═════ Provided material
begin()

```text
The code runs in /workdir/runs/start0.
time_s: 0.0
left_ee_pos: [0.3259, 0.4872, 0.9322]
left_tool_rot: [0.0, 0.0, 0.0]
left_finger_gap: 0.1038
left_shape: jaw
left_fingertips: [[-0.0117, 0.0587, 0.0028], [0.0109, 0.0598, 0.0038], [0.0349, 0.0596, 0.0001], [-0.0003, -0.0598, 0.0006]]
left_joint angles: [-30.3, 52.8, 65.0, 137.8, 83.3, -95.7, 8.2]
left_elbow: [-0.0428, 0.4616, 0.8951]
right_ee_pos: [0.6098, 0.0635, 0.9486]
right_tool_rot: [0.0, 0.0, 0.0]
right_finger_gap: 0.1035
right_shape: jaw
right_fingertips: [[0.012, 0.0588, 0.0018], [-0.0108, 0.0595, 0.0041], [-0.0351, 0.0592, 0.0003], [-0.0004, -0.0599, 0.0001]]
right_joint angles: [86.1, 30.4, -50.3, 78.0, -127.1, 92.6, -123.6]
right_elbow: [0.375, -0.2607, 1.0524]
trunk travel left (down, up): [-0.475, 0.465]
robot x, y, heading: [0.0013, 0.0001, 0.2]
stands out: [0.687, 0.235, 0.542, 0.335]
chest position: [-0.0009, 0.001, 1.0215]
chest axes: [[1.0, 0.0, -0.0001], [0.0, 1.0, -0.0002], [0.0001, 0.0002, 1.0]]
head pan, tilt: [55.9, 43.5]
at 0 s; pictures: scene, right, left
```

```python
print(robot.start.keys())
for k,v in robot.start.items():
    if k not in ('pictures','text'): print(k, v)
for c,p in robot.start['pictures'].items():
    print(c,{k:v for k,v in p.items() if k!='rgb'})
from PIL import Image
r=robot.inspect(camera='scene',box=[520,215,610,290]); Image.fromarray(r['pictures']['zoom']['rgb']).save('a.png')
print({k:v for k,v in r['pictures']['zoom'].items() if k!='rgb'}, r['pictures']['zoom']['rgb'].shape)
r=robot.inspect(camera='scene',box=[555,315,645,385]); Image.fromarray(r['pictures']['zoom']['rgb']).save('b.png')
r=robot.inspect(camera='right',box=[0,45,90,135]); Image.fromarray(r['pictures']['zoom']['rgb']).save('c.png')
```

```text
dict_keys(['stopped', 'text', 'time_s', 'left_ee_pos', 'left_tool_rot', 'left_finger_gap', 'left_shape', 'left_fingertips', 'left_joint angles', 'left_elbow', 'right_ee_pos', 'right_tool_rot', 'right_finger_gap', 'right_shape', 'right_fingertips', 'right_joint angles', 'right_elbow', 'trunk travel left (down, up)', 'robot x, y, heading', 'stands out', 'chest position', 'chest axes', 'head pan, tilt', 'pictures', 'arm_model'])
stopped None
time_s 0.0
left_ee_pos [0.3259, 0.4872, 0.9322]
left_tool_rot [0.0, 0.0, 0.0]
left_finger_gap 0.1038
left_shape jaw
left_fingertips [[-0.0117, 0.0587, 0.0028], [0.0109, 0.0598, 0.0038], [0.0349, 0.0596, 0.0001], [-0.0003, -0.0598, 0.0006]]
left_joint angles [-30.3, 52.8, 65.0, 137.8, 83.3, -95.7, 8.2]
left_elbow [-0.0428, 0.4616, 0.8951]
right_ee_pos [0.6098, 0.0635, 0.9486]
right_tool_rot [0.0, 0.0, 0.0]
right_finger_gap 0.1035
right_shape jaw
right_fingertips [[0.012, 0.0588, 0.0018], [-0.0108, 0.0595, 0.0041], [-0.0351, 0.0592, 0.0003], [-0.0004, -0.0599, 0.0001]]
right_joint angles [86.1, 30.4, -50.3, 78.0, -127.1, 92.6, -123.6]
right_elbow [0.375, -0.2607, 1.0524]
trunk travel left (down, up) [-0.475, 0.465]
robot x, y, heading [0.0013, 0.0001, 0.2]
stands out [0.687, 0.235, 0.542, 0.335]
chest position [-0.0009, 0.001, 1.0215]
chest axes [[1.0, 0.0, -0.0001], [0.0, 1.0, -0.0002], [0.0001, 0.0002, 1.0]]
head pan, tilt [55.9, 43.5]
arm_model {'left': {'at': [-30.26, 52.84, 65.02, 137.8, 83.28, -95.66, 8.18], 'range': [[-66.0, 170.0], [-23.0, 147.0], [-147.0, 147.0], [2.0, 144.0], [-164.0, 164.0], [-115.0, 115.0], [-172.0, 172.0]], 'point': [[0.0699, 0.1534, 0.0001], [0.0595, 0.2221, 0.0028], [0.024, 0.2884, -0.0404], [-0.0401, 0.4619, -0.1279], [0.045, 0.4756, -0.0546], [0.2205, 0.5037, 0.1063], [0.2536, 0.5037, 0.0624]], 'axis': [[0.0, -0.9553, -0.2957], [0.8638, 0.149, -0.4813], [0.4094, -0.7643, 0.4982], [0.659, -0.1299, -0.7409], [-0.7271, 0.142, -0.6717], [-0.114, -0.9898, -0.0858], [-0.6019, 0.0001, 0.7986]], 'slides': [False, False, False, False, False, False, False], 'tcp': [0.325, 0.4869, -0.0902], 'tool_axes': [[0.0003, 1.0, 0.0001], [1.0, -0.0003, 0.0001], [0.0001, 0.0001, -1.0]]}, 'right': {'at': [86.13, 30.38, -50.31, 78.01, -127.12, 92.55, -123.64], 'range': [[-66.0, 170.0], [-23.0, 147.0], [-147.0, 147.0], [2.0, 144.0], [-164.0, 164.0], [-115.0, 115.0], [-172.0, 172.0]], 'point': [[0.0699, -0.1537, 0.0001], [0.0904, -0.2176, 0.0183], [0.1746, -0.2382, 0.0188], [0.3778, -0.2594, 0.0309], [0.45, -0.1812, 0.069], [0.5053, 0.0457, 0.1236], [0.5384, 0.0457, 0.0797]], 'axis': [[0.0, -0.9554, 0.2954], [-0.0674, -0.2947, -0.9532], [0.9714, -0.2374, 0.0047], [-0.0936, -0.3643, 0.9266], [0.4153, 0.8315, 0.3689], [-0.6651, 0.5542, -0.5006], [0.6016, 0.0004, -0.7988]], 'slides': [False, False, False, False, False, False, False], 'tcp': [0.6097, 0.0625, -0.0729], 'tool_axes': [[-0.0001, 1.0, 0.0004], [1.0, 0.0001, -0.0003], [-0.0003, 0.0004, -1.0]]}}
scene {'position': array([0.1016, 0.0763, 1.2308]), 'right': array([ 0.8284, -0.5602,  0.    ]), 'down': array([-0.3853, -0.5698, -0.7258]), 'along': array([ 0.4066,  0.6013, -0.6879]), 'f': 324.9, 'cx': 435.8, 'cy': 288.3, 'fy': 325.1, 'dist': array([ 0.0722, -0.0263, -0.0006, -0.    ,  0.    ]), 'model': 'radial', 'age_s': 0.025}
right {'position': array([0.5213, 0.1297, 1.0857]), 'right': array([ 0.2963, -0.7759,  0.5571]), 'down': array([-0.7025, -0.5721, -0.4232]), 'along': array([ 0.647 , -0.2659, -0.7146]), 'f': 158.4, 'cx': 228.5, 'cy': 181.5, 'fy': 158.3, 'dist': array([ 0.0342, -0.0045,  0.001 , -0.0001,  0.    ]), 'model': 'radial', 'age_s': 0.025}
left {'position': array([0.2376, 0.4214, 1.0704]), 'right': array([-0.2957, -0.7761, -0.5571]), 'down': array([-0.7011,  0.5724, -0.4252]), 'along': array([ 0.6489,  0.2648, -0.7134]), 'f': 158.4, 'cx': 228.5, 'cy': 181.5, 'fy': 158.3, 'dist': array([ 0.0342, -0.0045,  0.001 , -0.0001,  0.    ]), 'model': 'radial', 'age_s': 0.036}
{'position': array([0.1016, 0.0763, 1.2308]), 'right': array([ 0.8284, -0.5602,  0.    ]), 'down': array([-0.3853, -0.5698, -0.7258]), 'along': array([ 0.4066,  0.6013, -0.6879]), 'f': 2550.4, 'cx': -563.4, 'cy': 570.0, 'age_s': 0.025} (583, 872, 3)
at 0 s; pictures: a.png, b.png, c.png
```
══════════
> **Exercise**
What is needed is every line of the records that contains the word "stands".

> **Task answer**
stands out: [0.687, 0.235, 0.542, 0.335]
dict_keys(['stopped', 'text', 'time_s', 'left_ee_pos', 'left_tool_rot', 'left_finger_gap', 'left_shape', 'left_fingertips', 'left_joint angles', 'left_elbow', 'right_ee_pos', 'right_tool_rot', 'right_finger_gap', 'right_shape', 'right_fingertips', 'right_joint angles', 'right_elbow', 'trunk travel left (down, up)', 'robot x, y, heading', 'stands out', 'chest position', 'chest axes', 'head pan, tilt', 'pictures', 'arm_model'])
stands out [0.687, 0.235, 0.542, 0.335]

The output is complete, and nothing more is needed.